Говорят, что двое — это общество, а трое — нет. Есть смысл и в другой поговорке: «Трое — это общество, а четверо — нет», доказанной многими историческими и литературными героями, бродившими по трое, как три мушкетера у Дюма или три солдата у Киплинга[92]. Но если мы употребим слово «общество» в более широком смысле, можно сказать, что четверо — общество, а трое нет. Трое — три отдельных человека, с четвертым возникает призрак толпы. И тень эта упала на маленький скит в Порциункуле, когда пришел некий Эгидий, по всей вероятности, бедный ремесленник. Он легко ужился и с купцом, и со священником, которые уже стали сотоварищами Франциска, но с его приходом маленькое братство перешло невидимую границу. С тех пор оно могло расти до бесконечности, во всяком случае границы его навсегда стали открытыми. Может быть, именно в то переходное время Франциску снова приснился вещий сон — голоса говорили с ним на всех языках: по-французски, по-итальянски, по-английски, по-испански, по-немецки славили Бога, словно пришла новая Пятидесятница, удалось построить Вавилонскую башню[93].

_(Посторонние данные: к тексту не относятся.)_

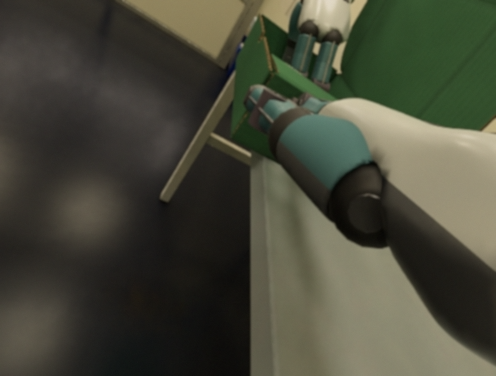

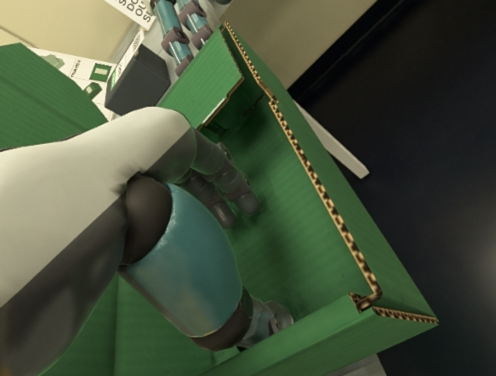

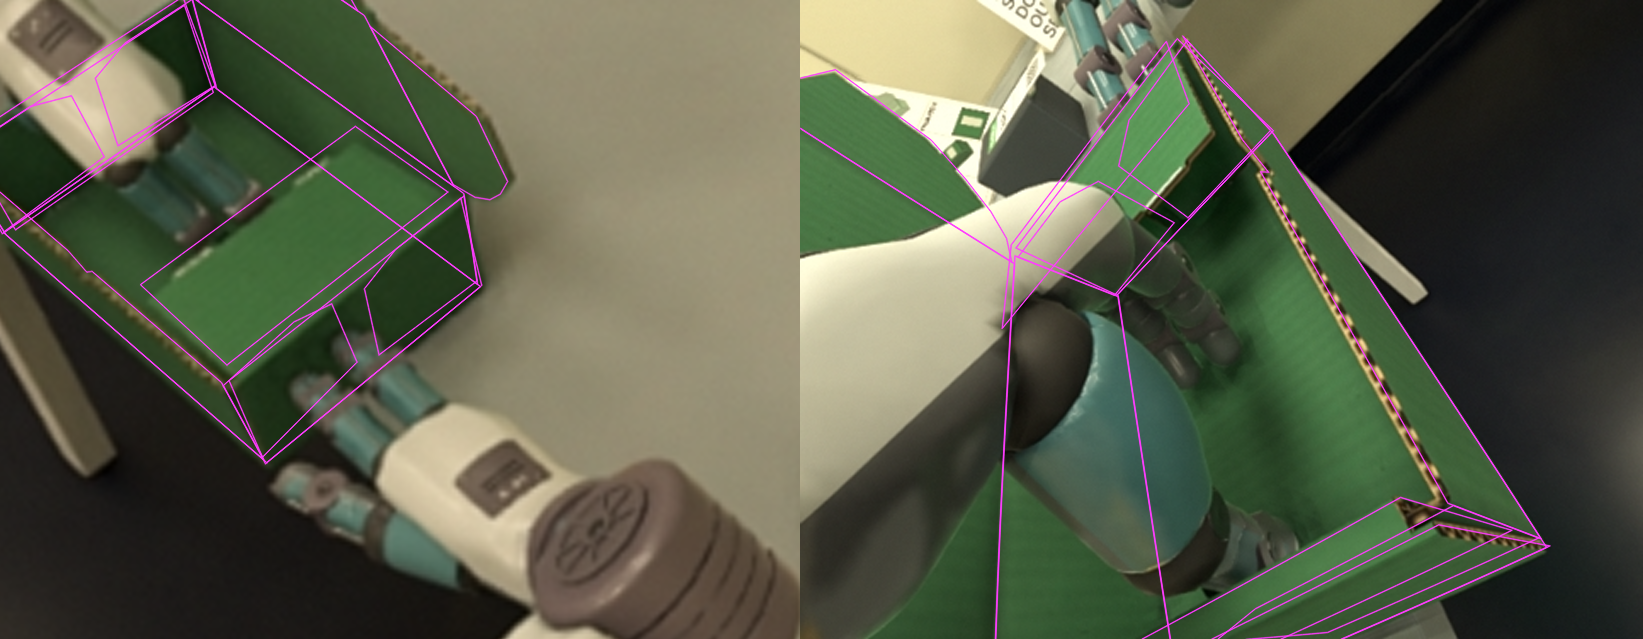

Раньше, чем рассказать, как он справился на первых порах со своим быстро растущим содружеством, надо представить хотя бы примерно, каким он его мыслил. Он не звал своих последователей монахами, и совсем не ясно, догадывался ли он в то время, что они — монахи. Он звал их именем, которое обычно передают у нас как «меньшие братья», но мы гораздо точнее передадим его дух, если переведем буквальней: «братцы». По-видимому, он уже решил, что они должны дать три обета — бедности, целомудрия и послушания, которые всегда были знаком монашества. Насколько я понимаю, его пугала не столько мысль о монастыре, сколько мысль о настоятеле. Он боялся, как бы большая духовная власть не наделила даже самых лучших людей по меньшей мере безличной, общинной гордыней, которая придаст хоть какую-то важность простой до чудачества жизни во смирении. Но главная разница между его дисциплиной и дисциплиной старых орденов заключалась в том, что францисканцы должны были стать бродягами, едва ли не кочевниками. Они должны были смешаться с миром. Монах старого типа, естественно, спросил бы: «Как же они смешаются с миром, не запутавшись в нем?» Этот вопрос много насущней, чем кажется приверженцам неопределенной религиозности; но у святого Франциска был на него ответ, и суть проблемы — именно в этом неповторимом ответе.

Добрый епископ Ассизи боялся за братцев в Порциункуле — у них не было ни удобств, ни денег, они ели что придется и как-то спали на земле. Святой Франциск ответил ему с той странной, почти сокрушающей мудростью, которой люди не от мира сего порою орудуют, как палицей. Он сказал: «Если бы у нас что-нибудь было, нам понадобились бы законы и оружие, чтобы это защищать». Слова его — ключ ко всем его действиям. Они логичны; когда речь шла об этом, он всегда был логичен. В чем угодно он мог признать себя неправым, но в этом не сдавался никогда. Он рассердился в первый и последний раз, когда речь зашла об исключении из этого правила.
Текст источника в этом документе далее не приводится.